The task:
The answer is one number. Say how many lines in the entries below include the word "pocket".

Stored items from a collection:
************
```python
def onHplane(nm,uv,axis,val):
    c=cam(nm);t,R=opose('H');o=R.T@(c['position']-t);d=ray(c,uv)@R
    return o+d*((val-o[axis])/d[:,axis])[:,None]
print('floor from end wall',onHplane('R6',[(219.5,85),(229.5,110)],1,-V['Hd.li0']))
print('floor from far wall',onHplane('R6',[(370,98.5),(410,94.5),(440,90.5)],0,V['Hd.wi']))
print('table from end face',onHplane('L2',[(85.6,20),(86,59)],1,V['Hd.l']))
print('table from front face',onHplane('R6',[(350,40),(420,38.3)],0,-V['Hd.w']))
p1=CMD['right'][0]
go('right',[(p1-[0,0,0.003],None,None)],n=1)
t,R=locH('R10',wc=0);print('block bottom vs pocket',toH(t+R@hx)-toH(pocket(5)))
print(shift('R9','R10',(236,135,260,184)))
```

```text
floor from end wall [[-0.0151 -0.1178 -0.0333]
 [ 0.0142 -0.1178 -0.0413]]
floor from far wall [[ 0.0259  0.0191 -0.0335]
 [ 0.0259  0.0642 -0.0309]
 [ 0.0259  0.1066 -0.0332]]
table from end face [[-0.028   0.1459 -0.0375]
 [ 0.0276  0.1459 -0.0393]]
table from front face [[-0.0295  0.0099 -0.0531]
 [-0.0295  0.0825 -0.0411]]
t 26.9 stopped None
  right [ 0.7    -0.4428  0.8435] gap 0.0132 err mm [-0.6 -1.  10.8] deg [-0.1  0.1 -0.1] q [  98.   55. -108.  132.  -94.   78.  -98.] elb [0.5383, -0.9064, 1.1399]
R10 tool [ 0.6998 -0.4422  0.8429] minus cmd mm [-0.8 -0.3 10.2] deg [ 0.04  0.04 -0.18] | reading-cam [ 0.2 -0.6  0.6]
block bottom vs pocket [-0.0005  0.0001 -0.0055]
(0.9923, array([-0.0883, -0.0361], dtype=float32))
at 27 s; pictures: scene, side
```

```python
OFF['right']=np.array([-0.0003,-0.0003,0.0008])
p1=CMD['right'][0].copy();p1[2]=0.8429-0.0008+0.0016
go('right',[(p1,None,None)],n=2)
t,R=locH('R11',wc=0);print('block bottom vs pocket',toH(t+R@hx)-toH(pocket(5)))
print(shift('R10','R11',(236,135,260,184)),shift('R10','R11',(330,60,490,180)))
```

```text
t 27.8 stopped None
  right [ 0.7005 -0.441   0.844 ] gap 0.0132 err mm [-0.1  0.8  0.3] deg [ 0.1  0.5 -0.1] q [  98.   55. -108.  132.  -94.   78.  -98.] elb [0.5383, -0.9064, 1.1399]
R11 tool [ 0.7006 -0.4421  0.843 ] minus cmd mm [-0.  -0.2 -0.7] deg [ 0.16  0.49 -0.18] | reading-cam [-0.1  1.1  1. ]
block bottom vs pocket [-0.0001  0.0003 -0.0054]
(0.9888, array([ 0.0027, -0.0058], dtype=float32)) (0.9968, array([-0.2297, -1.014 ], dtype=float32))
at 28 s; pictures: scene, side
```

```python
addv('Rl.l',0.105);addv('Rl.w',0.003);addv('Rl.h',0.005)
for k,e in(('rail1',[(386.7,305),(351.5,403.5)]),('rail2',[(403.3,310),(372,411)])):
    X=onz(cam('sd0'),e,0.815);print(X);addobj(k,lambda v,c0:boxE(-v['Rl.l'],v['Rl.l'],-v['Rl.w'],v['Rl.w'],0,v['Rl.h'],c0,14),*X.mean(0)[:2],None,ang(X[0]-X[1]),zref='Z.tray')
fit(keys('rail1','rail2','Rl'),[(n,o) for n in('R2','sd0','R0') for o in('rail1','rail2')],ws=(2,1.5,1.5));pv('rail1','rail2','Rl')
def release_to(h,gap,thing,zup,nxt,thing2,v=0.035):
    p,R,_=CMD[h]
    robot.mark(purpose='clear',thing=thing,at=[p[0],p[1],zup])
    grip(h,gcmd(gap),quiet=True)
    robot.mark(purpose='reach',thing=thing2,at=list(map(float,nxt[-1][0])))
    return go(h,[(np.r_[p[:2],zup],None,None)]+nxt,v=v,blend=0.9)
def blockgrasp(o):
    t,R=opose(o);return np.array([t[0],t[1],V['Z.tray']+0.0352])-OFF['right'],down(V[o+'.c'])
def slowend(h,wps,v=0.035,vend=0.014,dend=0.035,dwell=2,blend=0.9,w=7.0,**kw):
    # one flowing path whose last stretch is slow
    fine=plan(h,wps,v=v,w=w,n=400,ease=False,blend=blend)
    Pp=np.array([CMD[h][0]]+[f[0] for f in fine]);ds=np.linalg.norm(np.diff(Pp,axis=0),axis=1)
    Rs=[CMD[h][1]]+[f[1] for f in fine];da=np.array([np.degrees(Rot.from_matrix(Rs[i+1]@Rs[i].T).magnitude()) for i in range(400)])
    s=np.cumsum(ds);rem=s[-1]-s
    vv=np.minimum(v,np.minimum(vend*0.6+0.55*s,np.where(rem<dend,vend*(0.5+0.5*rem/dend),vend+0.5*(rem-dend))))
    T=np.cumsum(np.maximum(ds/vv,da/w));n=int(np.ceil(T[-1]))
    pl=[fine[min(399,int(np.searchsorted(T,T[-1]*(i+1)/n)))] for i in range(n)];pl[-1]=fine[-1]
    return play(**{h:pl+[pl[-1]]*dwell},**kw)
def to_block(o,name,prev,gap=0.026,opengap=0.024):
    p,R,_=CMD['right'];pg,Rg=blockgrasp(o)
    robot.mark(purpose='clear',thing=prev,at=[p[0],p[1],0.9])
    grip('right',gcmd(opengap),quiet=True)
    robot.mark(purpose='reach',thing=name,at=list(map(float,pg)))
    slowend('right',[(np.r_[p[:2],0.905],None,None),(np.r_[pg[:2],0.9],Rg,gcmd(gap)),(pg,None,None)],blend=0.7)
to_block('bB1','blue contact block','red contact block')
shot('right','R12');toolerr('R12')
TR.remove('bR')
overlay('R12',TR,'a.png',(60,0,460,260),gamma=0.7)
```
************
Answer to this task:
4